I just told my old trading buddy VH that The Golden Age of Currency Trading is nearly upon us. He Skyped back: "Methinks you are exaggerating".

No, definitely not. Just as sure as AUDJPY jumped 20 pips higher in the time it took to write the last 2 lines, I am not exaggerating.
I knew we were getting closer to a sea change in the markets when #1: after studying a Daily Yen chart at length several weeks ago I still had no idea what the primary pattern was, and #2: I read an article that several very wealthy macro traders out of London were retiring while they were still very wealthy. Tops and bottoms always create confusion, and leave victims -- the bigger the better generally…nothing personal.

Given a picture is worth a 1,000 words I give you Figure 1: the USDJPY weekly chart:

(click to enlarge)
Figure 1. Weekly USDJPY Chart

Now everything is making sense to me…and the implications for the other yen pairs is truly exciting. Let me diverge momentarily before I start putting the egg ahead of the chicken.

A strong yen, i.e.: weaker USDJPY, has been a widespread concern amongst professionals because it showed that the powerful Japanese investor class had not bought into the global recovery as U.S. stock market investors had. Nothing made this development more clear than Japanese traders and investors continuing to forego yield and bring money home, effectively buying Yen, rather than seeking higher interest rate overseas. Quantitative easing and the U.S. stock market was viewed as too "speculative" and Japanese investors opted for a wait and see approach. Until the Japanese currency turned the corner, on its own volition and not on government intervention, a piston was missing from the engine that powered global investment markets. That piston, in the form of USDJPY, is finding traction just ahead of the New Year.

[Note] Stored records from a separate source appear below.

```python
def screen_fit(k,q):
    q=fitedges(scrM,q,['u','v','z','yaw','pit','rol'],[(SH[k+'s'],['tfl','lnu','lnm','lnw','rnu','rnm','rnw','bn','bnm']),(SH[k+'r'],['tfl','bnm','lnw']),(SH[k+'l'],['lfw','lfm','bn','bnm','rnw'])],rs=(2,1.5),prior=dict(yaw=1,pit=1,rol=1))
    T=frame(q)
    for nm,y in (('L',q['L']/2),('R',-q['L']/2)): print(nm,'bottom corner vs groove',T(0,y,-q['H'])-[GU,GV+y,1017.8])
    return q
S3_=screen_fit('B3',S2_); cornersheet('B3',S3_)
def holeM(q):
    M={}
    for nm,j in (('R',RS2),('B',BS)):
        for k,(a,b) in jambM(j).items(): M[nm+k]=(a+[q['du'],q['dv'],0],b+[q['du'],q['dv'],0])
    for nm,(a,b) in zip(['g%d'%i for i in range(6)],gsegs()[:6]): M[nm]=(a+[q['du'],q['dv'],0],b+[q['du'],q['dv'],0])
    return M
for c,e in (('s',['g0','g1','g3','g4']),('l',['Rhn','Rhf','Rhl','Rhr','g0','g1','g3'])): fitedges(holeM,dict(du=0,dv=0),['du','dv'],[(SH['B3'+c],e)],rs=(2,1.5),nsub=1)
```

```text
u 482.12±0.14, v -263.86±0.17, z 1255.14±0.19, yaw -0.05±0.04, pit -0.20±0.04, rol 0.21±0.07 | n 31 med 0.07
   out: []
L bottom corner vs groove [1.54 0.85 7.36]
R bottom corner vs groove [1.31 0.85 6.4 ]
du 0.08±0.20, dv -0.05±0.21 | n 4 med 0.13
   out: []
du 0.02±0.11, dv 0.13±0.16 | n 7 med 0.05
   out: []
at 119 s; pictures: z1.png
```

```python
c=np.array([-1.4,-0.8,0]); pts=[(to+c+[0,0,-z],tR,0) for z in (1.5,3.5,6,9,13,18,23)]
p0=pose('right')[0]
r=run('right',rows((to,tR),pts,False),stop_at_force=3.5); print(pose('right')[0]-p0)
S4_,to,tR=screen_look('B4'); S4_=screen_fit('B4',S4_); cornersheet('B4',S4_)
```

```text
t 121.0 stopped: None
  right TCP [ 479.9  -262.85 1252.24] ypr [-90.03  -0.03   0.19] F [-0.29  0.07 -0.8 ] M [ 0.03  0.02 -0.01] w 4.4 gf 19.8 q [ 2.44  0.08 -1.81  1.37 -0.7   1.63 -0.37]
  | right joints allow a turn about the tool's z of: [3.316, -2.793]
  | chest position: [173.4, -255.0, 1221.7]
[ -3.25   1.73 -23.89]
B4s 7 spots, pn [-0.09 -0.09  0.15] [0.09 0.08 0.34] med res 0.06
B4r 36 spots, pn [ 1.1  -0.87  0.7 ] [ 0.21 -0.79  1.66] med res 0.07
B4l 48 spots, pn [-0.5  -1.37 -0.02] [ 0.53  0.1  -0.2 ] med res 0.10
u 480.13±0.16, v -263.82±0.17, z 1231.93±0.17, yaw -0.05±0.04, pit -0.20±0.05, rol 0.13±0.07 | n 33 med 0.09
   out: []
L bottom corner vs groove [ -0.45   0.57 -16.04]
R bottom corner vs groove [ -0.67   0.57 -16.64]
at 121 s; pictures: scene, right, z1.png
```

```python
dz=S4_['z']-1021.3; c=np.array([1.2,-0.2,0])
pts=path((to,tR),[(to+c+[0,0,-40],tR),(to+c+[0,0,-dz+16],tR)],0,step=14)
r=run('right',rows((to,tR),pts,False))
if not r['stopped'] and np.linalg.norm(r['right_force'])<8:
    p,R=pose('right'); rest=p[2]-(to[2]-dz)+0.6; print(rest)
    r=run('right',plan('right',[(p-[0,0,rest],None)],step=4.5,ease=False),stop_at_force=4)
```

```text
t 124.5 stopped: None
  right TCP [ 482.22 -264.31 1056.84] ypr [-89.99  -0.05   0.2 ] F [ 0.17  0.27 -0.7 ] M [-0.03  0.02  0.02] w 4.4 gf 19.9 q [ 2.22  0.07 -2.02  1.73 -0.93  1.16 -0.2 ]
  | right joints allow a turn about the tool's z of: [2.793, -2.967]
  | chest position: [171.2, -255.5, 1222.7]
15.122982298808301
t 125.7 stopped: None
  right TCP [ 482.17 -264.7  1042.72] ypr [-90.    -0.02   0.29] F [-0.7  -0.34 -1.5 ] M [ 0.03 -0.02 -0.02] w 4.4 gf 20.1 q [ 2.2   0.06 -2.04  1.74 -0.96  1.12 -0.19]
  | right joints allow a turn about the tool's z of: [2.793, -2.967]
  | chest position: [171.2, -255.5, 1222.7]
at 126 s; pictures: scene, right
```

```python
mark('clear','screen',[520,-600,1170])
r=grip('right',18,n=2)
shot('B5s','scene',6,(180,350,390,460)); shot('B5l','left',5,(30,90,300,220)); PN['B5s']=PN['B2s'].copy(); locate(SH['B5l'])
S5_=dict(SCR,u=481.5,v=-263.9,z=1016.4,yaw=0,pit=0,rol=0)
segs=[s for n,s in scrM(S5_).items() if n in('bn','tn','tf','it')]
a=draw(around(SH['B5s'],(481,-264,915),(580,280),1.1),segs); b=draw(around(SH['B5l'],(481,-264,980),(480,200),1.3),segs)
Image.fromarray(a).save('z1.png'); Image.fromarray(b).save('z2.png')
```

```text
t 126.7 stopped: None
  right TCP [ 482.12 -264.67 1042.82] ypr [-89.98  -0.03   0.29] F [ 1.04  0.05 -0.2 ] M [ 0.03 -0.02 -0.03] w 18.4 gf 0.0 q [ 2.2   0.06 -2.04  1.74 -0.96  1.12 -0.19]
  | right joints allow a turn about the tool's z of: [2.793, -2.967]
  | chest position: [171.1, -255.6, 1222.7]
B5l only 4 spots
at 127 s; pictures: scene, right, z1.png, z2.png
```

The broad market over the last few years has been a one trick pony. As the S&P 500 went so went currencies and commodities. Every time U.S. stocks corrected - essentially every summer - currencies and commodities dove lower also, while the Yen strengthened, solidifying its role as a flight to quality currency. Yet as stocks recovered and then moved higher, and the currencies and commodities dutifully followed, the Yen never weakened. The effect was an uptrend in U.S. blue chips and a downtrend in USDJPY. These conflicting trends were counter-intuitive for a recovering global economy. A strengthening U.S. stock market told us there was hope, but a weakening USDJPY told us the world's second largest investor classes, the Japanese, were not buying into it; until now.